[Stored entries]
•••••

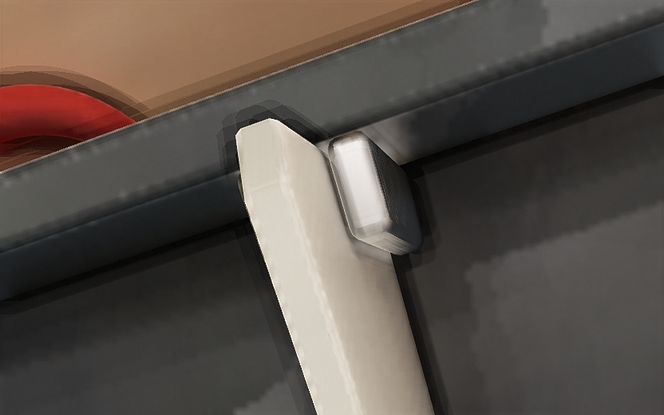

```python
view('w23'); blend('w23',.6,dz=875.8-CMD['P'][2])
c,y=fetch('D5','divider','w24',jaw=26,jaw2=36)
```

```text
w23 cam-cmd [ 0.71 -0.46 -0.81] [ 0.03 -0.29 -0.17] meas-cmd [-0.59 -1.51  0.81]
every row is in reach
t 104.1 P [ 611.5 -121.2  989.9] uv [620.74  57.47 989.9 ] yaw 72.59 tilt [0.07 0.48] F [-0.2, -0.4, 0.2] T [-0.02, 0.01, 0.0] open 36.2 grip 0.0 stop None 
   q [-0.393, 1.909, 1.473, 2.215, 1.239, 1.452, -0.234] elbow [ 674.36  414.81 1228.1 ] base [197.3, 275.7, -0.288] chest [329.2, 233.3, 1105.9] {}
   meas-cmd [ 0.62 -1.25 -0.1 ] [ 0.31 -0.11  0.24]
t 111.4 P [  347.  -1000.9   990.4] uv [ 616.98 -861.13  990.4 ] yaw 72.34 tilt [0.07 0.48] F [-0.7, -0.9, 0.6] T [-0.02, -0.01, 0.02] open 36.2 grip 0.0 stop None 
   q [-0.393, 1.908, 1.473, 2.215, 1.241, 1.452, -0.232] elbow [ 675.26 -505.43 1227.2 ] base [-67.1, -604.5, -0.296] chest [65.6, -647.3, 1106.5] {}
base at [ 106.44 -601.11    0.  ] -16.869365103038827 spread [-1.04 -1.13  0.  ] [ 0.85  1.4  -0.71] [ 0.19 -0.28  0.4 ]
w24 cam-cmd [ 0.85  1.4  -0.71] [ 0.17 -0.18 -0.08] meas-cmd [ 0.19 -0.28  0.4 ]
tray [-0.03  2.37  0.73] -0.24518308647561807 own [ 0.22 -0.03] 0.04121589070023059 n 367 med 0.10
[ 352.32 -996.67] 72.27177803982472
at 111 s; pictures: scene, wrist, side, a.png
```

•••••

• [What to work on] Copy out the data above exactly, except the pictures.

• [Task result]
```python
view('w23'); blend('w23',.6,dz=875.8-CMD['P'][2])
c,y=fetch('D5','divider','w24',jaw=26,jaw2=36)
```

```text
w23 cam-cmd [ 0.71 -0.46 -0.81] [ 0.03 -0.29 -0.17] meas-cmd [-0.59 -1.51  0.81]
every row is in reach
t 104.1 P [ 611.5 -121.2  989.9] uv [620.74  57.47 989.9 ] yaw 72.59 tilt [0.07 0.48] F [-0.2, -0.4, 0.2] T [-0.02, 0.01, 0.0] open 36.2 grip 0.0 stop None 
   q [-0.393, 1.909, 1.473, 2.215, 1.239, 1.452, -0.234] elbow [ 674.36  414.81 1228.1 ] base [197.3, 275.7, -0.288] chest [329.2, 233.3, 1105.9] {}
   meas-cmd [ 0.62 -1.25 -0.1 ] [ 0.31 -0.11  0.24]
t 111.4 P [  347.  -1000.9   990.4] uv [ 616.98 -861.13  990.4 ] yaw 72.34 tilt [0.07 0.48] F [-0.7, -0.9, 0.6] T [-0.02, -0.01, 0.02] open 36.2 grip 0.0 stop None 
   q [-0.393, 1.908, 1.473, 2.215, 1.241, 1.452, -0.232] elbow [ 675.26 -505.43 1227.2 ] base [-67.1, -604.5, -0.296] chest [65.6, -647.3, 1106.5] {}
base at [ 106.44 -601.11    0.  ] -16.869365103038827 spread [-1.04 -1.13  0.  ] [ 0.85  1.4  -0.71] [ 0.19 -0.28  0.4 ]
w24 cam-cmd [ 0.85  1.4  -0.71] [ 0.17 -0.18 -0.08] meas-cmd [ 0.19 -0.28  0.4 ]
tray [-0.03  2.37  0.73] -0.24518308647561807 own [ 0.22 -0.03] 0.04121589070023059 n 367 med 0.10
[ 352.32 -996.67] 72.27177803982472
at 111 s; pictures: scene, wrist, side, a.png
```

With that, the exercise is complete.